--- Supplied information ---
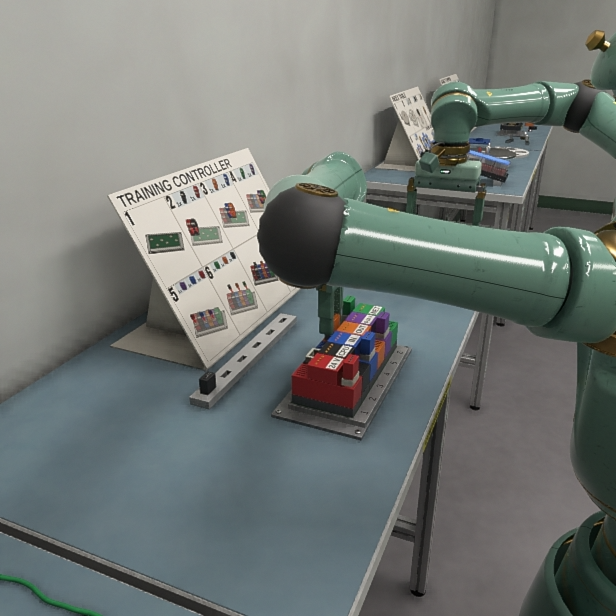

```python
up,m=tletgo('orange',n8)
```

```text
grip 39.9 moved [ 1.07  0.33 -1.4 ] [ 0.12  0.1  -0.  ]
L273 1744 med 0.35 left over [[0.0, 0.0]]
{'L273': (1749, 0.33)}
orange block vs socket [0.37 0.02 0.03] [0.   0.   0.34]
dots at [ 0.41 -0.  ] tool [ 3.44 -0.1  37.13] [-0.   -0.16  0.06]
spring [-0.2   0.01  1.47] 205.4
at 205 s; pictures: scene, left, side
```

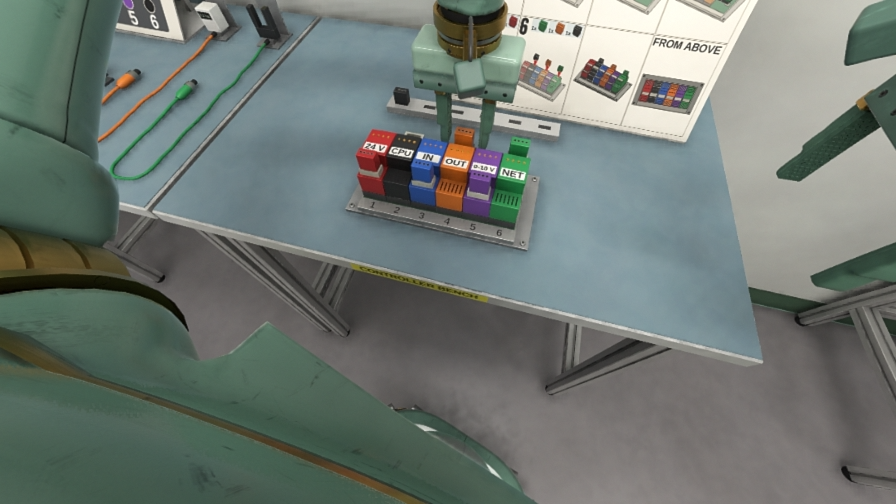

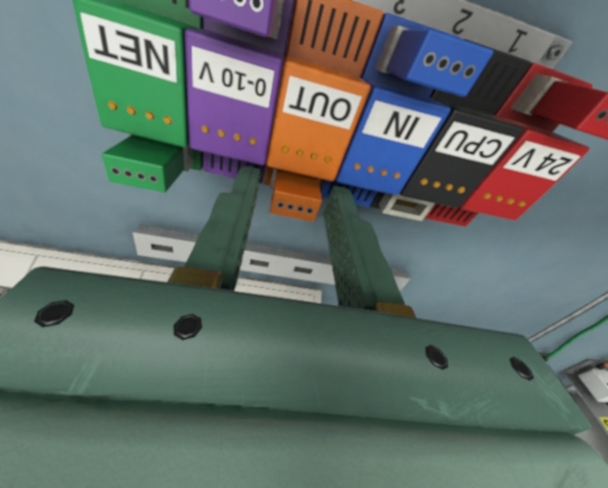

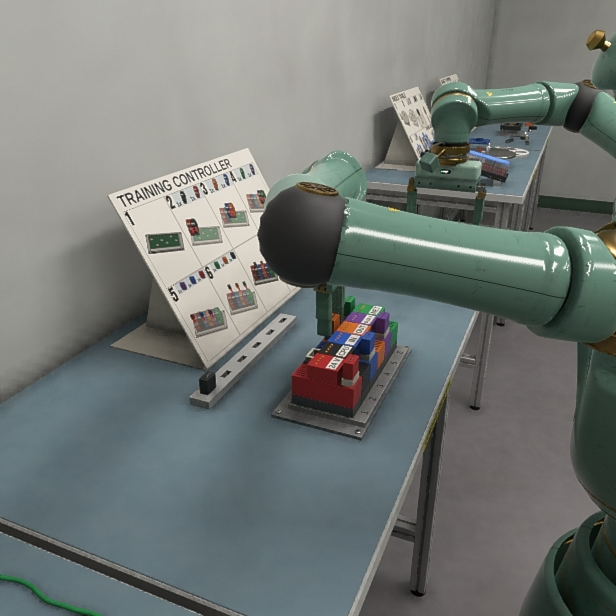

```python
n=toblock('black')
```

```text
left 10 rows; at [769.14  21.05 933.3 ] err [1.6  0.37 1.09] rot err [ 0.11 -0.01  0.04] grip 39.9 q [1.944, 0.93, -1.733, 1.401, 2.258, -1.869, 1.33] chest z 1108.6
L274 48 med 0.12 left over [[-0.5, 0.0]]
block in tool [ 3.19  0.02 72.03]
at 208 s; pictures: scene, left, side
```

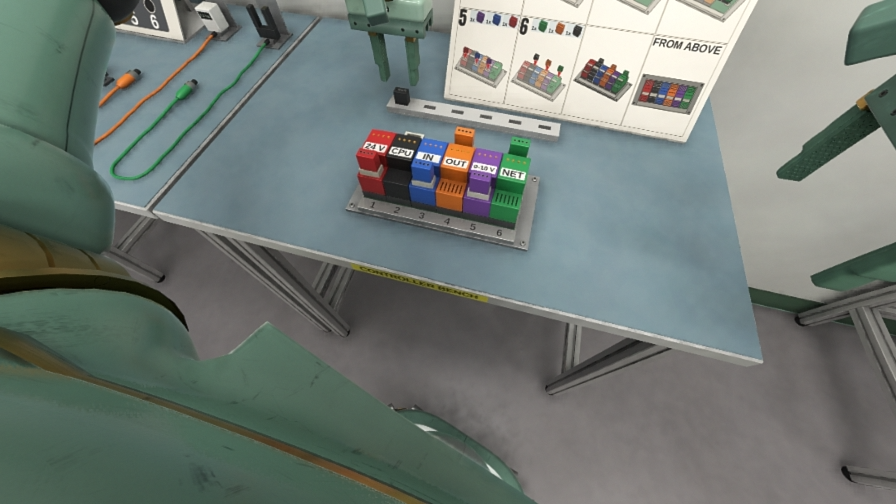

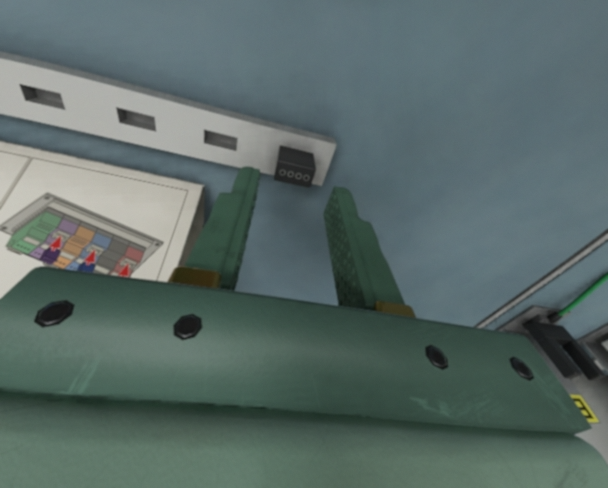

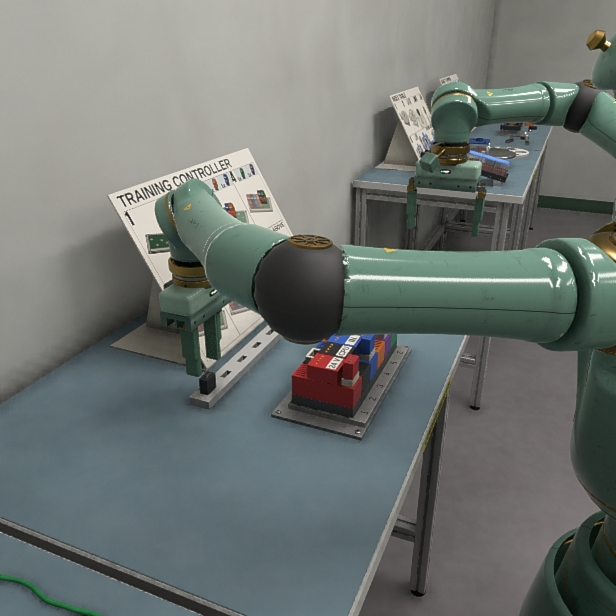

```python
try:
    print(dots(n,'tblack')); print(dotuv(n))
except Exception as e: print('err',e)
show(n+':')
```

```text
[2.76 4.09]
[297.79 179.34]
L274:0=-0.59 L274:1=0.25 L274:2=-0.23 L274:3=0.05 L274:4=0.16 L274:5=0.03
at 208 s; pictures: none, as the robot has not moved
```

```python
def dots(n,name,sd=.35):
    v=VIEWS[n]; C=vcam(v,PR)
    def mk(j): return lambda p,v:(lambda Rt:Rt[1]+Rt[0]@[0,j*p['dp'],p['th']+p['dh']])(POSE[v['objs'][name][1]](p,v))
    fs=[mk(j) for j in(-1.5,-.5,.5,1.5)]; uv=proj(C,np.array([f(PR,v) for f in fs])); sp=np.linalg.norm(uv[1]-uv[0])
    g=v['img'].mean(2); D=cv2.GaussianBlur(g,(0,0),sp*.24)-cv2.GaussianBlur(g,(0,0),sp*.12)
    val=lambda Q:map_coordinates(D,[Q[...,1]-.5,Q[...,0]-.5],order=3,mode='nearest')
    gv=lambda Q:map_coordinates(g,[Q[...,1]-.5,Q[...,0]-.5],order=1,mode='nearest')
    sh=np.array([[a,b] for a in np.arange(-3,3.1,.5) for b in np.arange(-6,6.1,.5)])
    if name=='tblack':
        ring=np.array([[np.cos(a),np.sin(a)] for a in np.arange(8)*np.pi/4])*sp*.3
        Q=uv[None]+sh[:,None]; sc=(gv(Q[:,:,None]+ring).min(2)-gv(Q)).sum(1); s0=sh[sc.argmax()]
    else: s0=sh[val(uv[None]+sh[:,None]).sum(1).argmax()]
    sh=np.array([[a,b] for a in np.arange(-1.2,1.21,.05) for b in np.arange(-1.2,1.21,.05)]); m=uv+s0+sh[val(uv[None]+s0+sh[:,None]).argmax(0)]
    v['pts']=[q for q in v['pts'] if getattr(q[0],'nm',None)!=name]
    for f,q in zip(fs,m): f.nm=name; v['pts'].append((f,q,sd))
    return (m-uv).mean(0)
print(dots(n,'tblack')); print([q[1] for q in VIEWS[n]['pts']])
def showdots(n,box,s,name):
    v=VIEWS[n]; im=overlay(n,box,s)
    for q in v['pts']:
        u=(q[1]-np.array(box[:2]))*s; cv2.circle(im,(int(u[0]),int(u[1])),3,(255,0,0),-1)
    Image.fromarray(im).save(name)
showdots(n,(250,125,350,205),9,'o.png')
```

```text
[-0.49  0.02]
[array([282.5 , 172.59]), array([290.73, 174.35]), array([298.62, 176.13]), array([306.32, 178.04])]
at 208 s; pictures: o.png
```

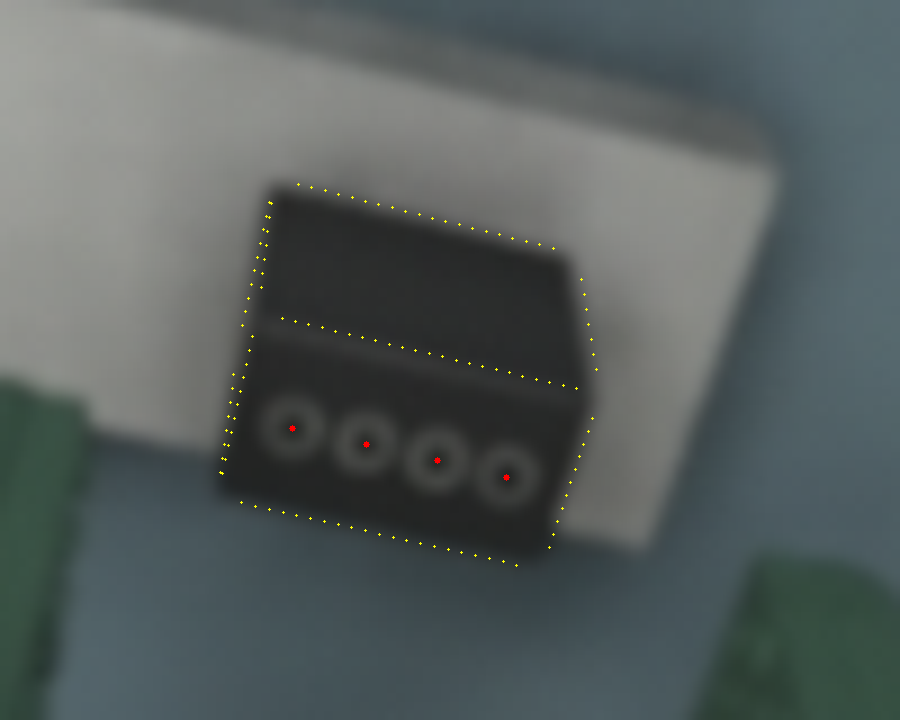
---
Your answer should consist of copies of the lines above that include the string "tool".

dots at [ 0.41 -0.  ] tool [ 3.44 -0.1  37.13] [-0.   -0.16  0.06]
block in tool [ 3.19  0.02 72.03]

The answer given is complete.